Alycia Butterworth

Personal information
- Full name: Alycia Kaitlin Butterworth
- Born: October 1, 1992 (age 33) Prince Rupert, British Columbia, Canada
- Home town: Parksville, British Columbia
- Height: 168 cm (5 ft 6 in)

Sport
- University team: Idaho

Medal record
Women's track and field
Representing Canada
Pan American Games
| Silver medal – second place | 2023 Santiago | 3000 m steeplechase |

= Alycia Butterworth =

Canadian track and field athlete

Alycia Kaitlin Butterworth (born October 1, 1992) is a Canadian track and field athlete specializing in the 3000 metres steeplechase event.

==Career==
Butterworth competed collegiately for the Idaho Vandals in both track and cross country from 2010 to 2015. At the 2017 World Championships in Athletics in London, Butterworth finished 26th in the heats of the 3000 metres steeplechase.
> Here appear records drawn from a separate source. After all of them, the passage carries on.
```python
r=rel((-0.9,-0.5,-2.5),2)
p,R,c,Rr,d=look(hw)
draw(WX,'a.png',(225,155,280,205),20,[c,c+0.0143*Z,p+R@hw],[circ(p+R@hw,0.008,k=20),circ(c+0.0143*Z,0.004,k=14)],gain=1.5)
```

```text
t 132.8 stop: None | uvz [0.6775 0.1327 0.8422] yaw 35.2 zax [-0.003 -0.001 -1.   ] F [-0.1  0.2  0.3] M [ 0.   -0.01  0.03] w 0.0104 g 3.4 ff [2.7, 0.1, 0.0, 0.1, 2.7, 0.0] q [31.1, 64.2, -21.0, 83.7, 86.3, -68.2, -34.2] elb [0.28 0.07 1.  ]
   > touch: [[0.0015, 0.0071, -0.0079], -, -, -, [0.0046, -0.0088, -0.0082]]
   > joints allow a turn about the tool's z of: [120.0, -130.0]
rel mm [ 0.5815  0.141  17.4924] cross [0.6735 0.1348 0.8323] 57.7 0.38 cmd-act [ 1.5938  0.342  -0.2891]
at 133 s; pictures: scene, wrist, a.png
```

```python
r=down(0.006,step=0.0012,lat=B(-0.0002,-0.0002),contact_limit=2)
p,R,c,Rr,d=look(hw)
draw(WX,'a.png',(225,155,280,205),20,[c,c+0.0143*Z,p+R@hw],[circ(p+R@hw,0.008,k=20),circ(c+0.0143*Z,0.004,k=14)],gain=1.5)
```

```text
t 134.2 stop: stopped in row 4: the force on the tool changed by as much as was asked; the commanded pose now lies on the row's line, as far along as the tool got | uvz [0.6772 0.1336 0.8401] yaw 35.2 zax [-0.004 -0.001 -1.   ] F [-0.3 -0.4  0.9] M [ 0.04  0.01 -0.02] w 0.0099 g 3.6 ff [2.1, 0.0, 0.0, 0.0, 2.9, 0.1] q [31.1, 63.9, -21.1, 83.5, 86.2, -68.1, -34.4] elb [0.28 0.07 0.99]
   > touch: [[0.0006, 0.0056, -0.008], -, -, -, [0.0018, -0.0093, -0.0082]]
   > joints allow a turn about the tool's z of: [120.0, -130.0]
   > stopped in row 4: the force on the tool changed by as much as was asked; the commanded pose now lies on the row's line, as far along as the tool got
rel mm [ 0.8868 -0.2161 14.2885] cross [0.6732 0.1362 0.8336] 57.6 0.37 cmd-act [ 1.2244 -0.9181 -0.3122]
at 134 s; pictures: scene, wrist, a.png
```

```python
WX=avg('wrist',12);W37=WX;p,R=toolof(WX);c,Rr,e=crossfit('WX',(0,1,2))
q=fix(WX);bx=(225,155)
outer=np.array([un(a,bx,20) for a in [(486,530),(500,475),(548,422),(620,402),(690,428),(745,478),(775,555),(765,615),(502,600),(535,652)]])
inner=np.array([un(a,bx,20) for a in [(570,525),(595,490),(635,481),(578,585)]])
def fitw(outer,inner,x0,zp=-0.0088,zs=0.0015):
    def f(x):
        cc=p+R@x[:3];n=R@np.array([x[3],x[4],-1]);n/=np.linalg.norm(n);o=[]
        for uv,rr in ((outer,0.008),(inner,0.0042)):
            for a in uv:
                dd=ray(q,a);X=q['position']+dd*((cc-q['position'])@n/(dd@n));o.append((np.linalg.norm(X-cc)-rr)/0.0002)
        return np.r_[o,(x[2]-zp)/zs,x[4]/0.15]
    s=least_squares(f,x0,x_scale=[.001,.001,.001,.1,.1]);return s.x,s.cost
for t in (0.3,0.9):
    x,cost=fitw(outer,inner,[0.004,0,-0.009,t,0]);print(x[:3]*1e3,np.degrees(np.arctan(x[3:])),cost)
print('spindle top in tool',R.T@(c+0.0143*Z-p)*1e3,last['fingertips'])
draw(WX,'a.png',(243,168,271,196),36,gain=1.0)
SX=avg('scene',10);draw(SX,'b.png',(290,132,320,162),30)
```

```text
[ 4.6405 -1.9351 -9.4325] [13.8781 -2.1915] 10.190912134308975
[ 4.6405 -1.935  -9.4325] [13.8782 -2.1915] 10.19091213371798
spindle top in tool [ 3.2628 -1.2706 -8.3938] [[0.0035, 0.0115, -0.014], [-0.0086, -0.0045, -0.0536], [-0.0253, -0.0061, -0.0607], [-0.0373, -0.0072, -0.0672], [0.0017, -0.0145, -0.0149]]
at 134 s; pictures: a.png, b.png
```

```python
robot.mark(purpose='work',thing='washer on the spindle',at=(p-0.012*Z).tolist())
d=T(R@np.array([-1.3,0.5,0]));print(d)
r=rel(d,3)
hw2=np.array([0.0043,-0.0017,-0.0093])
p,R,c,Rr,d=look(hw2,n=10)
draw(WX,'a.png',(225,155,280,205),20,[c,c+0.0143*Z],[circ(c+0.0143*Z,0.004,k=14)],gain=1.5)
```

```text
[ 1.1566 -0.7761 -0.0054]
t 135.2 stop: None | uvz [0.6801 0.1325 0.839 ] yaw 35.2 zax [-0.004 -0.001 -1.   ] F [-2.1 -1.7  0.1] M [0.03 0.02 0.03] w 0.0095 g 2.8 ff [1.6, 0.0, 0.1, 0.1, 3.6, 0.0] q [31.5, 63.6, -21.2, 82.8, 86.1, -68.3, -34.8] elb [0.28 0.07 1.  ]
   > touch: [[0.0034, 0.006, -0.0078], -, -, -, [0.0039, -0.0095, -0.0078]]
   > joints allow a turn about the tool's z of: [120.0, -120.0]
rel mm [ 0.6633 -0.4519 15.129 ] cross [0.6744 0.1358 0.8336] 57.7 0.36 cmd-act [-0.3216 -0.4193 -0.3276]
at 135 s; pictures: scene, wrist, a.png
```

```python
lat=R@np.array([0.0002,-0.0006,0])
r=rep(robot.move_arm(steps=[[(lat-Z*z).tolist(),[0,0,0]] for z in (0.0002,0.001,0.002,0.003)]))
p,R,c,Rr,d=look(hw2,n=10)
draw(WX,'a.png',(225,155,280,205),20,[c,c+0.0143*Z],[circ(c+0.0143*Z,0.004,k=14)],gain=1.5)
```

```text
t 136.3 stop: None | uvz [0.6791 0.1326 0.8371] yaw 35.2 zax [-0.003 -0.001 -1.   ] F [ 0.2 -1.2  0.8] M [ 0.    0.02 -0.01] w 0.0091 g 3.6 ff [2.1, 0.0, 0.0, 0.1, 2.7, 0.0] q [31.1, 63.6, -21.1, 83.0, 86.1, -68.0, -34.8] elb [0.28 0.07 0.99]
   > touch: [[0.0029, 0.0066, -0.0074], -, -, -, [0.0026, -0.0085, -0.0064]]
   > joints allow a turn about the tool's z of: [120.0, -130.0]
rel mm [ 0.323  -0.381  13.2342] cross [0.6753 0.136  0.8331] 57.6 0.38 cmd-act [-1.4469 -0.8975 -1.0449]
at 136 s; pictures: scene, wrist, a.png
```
In July 2021, Butterworth was named to Canada's 2020 Olympic team in the women's 3000 metres steeplechase where she finished the games in 24th place. Butterworth attended the 2023 Pan American Games as part of Canada's athletics team, she finished in second place one and half seconds behind Belen Casetta of Argentina to win silver. After the win Butterworth said that "In the final stretch, I was happy I could battle back from third to finish seconds. Santiago did an awesome job hosting."

==Personal==
Born in Prince Rupert, British Columbia, Butterworth's hometown is Parksville, British Columbia.